In an indirect way, this brings me to John Kerry. There is no question that John Kerry is himself a wealthy man. However, it is not Mr. Bush's wealth that I am dissatisfied with. It is his continual pandering to those that are wealthy, and his willingness to shape federal policy that helps his wealthy base at the expense of the lower class and much of the middle class. Mr. Kerry at least promises to govern in a progressive manner. I am willing to give him the chance. Many of the greatest progressive reformers in the history of this country have themselves been wealthy, i.e. Rockefeller (a republican progressive), T. Roosevelt (a republican progressive), and even Nixon to some degree. I am not worried that John Kerry's wealth itself will prevent him from governing in the interest of the middle and lower classes. I am not anti-wealth. I think that the promise of wealth is an excellent motivator for achievement and progress. However, a balance must be found that allows people to pursue wealth while minimizing the marginalization of other people.

Both of the candidates have flaws. And, both of them have virtues. Both of their characters have been pummeled in the press and through political advertising. I think that both of them have had careers that make them qualified to lead the nation. Even though I don't like the way that George Bush's family dominates the political scene of the country, I am not voting against him because of his familial ties. I've learned that no candidate is perfect, and that the political discourse in the country is focused on convincing people of each candidate's weaknesses. It is hard to trust anything that is reported, and I take it all with a grain of salt. Four years ago, I probably would have told you that I was voting for the individual that I thought was a better candidate. I've changed my political philosophy in the intervening time. I now vote for the candidate that represents my political viewpoint with little regard for his personal character. As long as I am not convinced that either candidate is a felon or proven weasel, I will give each candidate the benefit of the doubt on the question of integrity and character.

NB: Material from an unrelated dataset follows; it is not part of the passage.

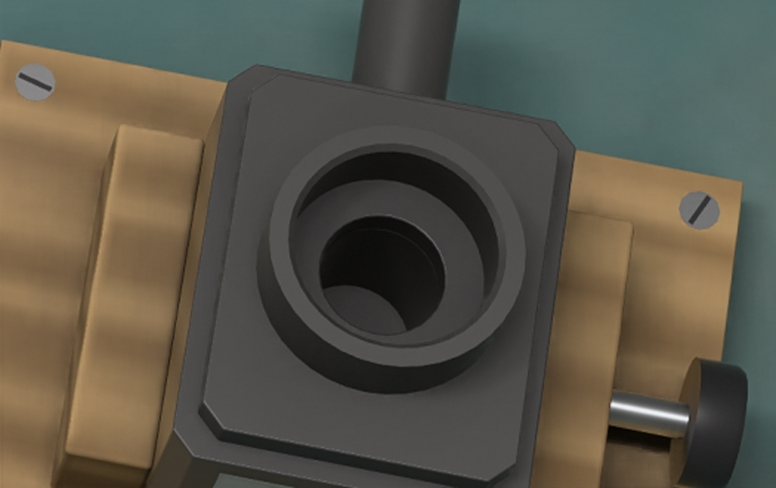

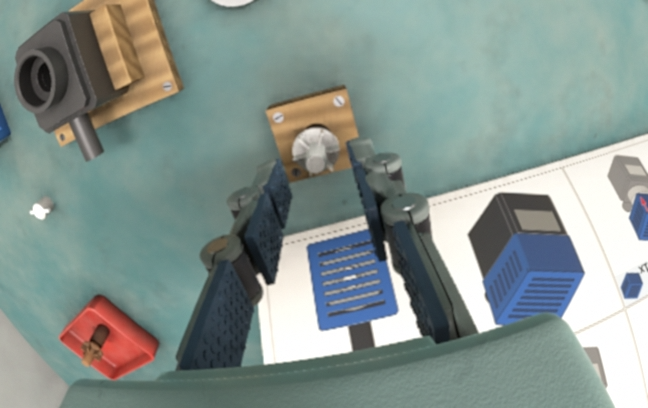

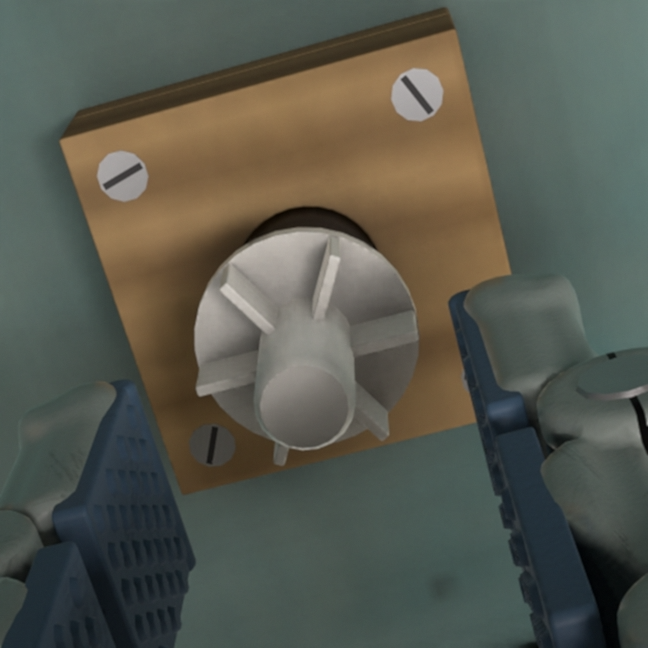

In closing, I would like to note that I am not a registered Democrat or Republican. In Missouri, we are not required to register in a political party or as an independent. We simply register to vote. Being a moderate progressive with some conservative philosophy sprinkled throughout, I am inclined to vote for the Democratic party in this election because it has fallen to them to oppose what I perceive as a far-right ideological agenda from the current administration. However, there are individuals in the Republican party that I admire. Two of them are Colin Powell and John McCain. I was disappointed in John McCain's endorsement of President Bush, because he is so much more of a moderate than President Bush. Either way, I still admire him. In Missouri today, I voted to re-elect Republican Kit Bond to the Senate because he is a reasonable voice in an increasingly partisan Senate, and he has a good record of service to Missouri.

I have spent more time and energy this year trying to sort through all of the "noise" to understand the issues that are important to me, and where each candidate stood on these issues. I am satisfied with my effort, even though it has left me exhausted. I am hoping that my vote is consistent with the majority of the country, but if it is not, I am confident in my logic for casting it the way that I did.

No matter which man wins today, I hope and pray that he has the awareness, courage and skill to bring about healing in our bitterly divided nation. In fact, the loser today may have the bigger role in bringing about unity. May both candidates, at the end of the day, be respectful of our democracy and toward each other.